8.5 Except in respect of death or personal injury which is directly and wholly caused by the negligence of the Supplier or its employees in the performance of its or their duties under this Agreement, the Buyer undertakes and agrees to indemnify and hold harmless the Supplier against any and all actions, claims, proceedings, costs, losses, expenses, liabilities, including legal fees, whatsoever caused or arising out of, connected with, or resulting from the Goods themselves or use of the Goods including without limitation of the manufacture, selection, delivery, possession, use, operation, return or any and all damages or injuries caused thereby to anyone whatsoever.

8.6 Subject as expressly provided in these conditions, all warranties, conditions or other terms implied by statute or common law are expressly excluded to the extent permitted by law.

9. Fitness for Purpose

9.1 The Supplier gives no warranty that the Goods are fit for the Buyers purpose or purposes.
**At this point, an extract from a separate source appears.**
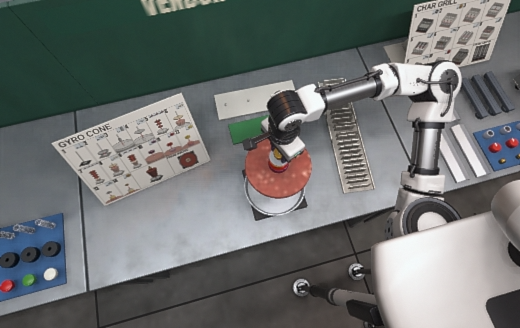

The Buyer warrants that he has satisfied himself that the Goods will be fit for every purpose for which he requires them and that he shall not rely on any skill or judgement of the Supplier in that regard.

9.1.2 The Buyer further warrants that:

(a) it is aware that the Goods are supplied for the purpose for which they were manufac-tured, and

(b) it has all the licences that are required for their use, and

(c) the Goods will be tested prior to use, and

(d) the Goods will only be used by suitably qualified and trained individuals, and

(e) the Goods will be regularly serviced, tested, certified and inspected by the Buyer and

(f) the Goods will not in any way be adapted or altered, and

(g) it will not give or imply any warranty to any person whom it may sell or let the Goods other than the foregoing and that it will notify that person of the requirements of the Supplier as to license, test, use, service, inspection, certification, and adaption as above. Nothing in this clause affects the Buyers rights under the Sale of Goods Act 1979.

10. Force Majeure

The Supplier shall be relieved of its obligations under this contract insofar as it is hin-dered in or prevented from performing them by any circumstances beyond its reason-able control ,including (but not limited to) industrial action, war, fire or prohibition or enactment of any kind. The Supplier will not be liable for any loss or damage incurred whatsoever arising therefrom.

11. General

11.1 No relaxation of these terms or indulgence granted by the Supplier to the Buyer shall affect the Supplier’s rights hereunder and no waiver by the Supplier of any breach of this Contract or failure of the Supplier to insist on strict compliance with any terms, covenants, or conditions of this contract shall be considered as a waiver of any subsequent breach of the same provision or any other provision. If any provision is held by any competent authority to be unenforceable in whole or in part the validity of the other provisions of this Contract and the remainder of the affected provision shall be unaffected and shall remain in full force and effect.

11.2 All third party rights are excluded and no third parties shall have any rights to enforce the Contract.

12. Arbitration

All disputes or differences which shall at any time arise between the parties whether during the term of this contract or afterwards touching or concerning this contract or its construction or effect or the rights duties or liabilities of the parties under by virtue of it or otherwise or any other matter in any way connected with or arising out of the subject matter of this contract shall be referred to a single arbitrator to be agreed upon by the parties or in default of agreement to be nominated by the President for the time being of the Chartered Institute of Arbitrators in accordance with the Arbitration Act 1996 or any statutory modification or re-enactment of it for the time being in force.

13. Governing Law

This contract is given by and interpreted in accordance with English Law and the Buyer submits to the jurisdiction of the High Court of Justice in England, but the Supplier may enforce the contract in any Court of competent jurisdiction.